Shifting the data such that “time-zero” (t=0 ns) corresponds to the antenna delay, physically
corresponding to the antenna feed point (Section 3.3.2), is most easily and precisely done in the
Fourier domain. The antenna delay is in ns, and the shift is performed by multiplying the
frequency domain sounding data with the frequency vector in radians.

The position of the Mars ground surface in the Calibrated sounding data will be directly related
to the distance of the antenna above the surface that it is “seeing”. While rover attitude and
surface topography will cause some variability from sounding to sounding, this distance should
remain relatively constant at ~74.4 cm over the mission, which would nominally translate to a
~5.0 ns two-way travel time delay from the start of a calibrated sounding (the first data-sample
of which starts at time = 0 ns in all CDR table records).

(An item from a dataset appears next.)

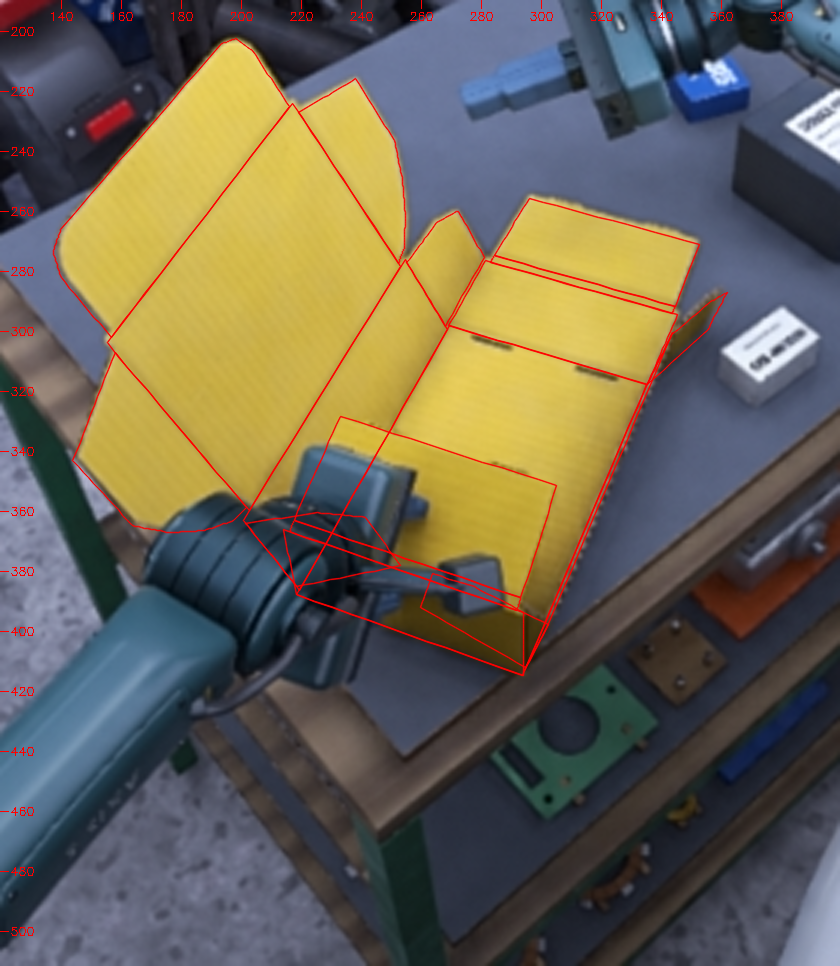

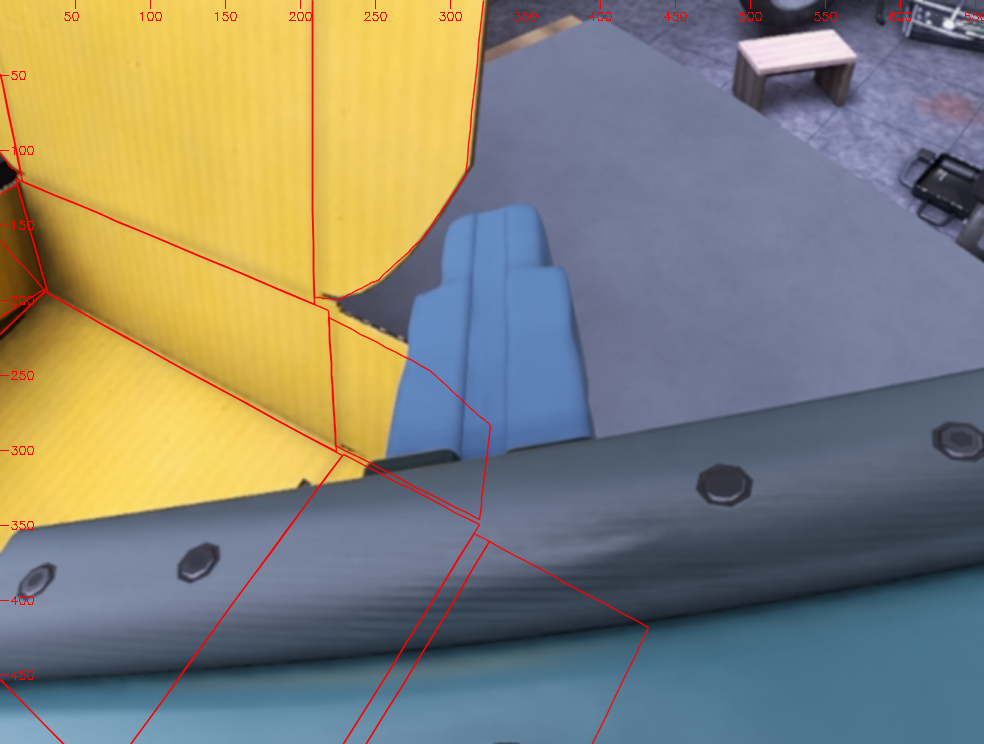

This value should assist users constrain
the location of the surface return in the CDR sounding data.

--

I think that means that the time 0ns (the top of the image) should correspond in all cases to the antenna feed point, 74.4cm above ground level.

Another excerpt could explain the blanking seen in Shallow and Deep mode:

Page 11:

2.6.2 Surface Operation

RIMFAX is designed to operate in different modes in which radar parameters are set to optimize
data collection for different subsurface conditions and depths. The RIMFAX gating makes it
possible to omit the recording of close-range reflections, typically from the antenna and surface,
which would otherwise limit the dynamic range. The removal of these reflections makes it
possible, when desired, to increase the radar’s gain to capture weak subsurface reflections.
Shifting the receiver dynamic range window particularly to each mode effectively increases the
radar’s total dynamic range when soundings from different modes are considered together.

1. Surface Mode
The antenna reflection is captured in the receiver window.
Measures the surface reflection and the very upper subsurface only.

2. Shallow Mode
The antenna reflection is removed from the receiver window.
Measures the surface reflection and the shallow subsurface.

3. Deep Mode
The antenna and surface reflections are removed from the receiver window.
Measures reflections from the upper subsurface (~1 m depth) through the instrumented
range.

--

So Shallow and Deep mode have strong close-range reflections removed, to increase dynamic range. This makes me suspect that the first strong reflections seen in Surface mode are from the ground level.

I think you're on the right track about the blanking... look at parameters tx_delay & rx_delay... (i.e. 10 ns for shallow) not my area of expertise but I've been poking at these since you posted them (always curious about new datasets.)
Maybe you could look into adding an exponential gain with time (depth) - seems this is common practice, though RIMFAX is different enough from typical GPRs that I'm not quite sure if it hasn't been done already. Could make the contrast more consistent over the image and provide estimate of loss factor.

Yes, rx_delay, the delay of the receiver gate (after the transmitter turns off) is 0 ns for Surface mode, 10 ns for Shallow mode, and 20 ns for Deep mode in the data. That looks to correspond to the blanked sections for each mode. Update: I checked, and muted depth is indeed 10 ns in Shallow, and 20 ns in Deep mode.

Sofar this is more about exploration of the calibrated data set than actual processing which may account for expected attenuation, and perhaps contributions from off-axis, dipping reflectors. But it should be interesting to crank up intensities with depth although it may be that the system is designed only for imaging the brighter depth range in the first place.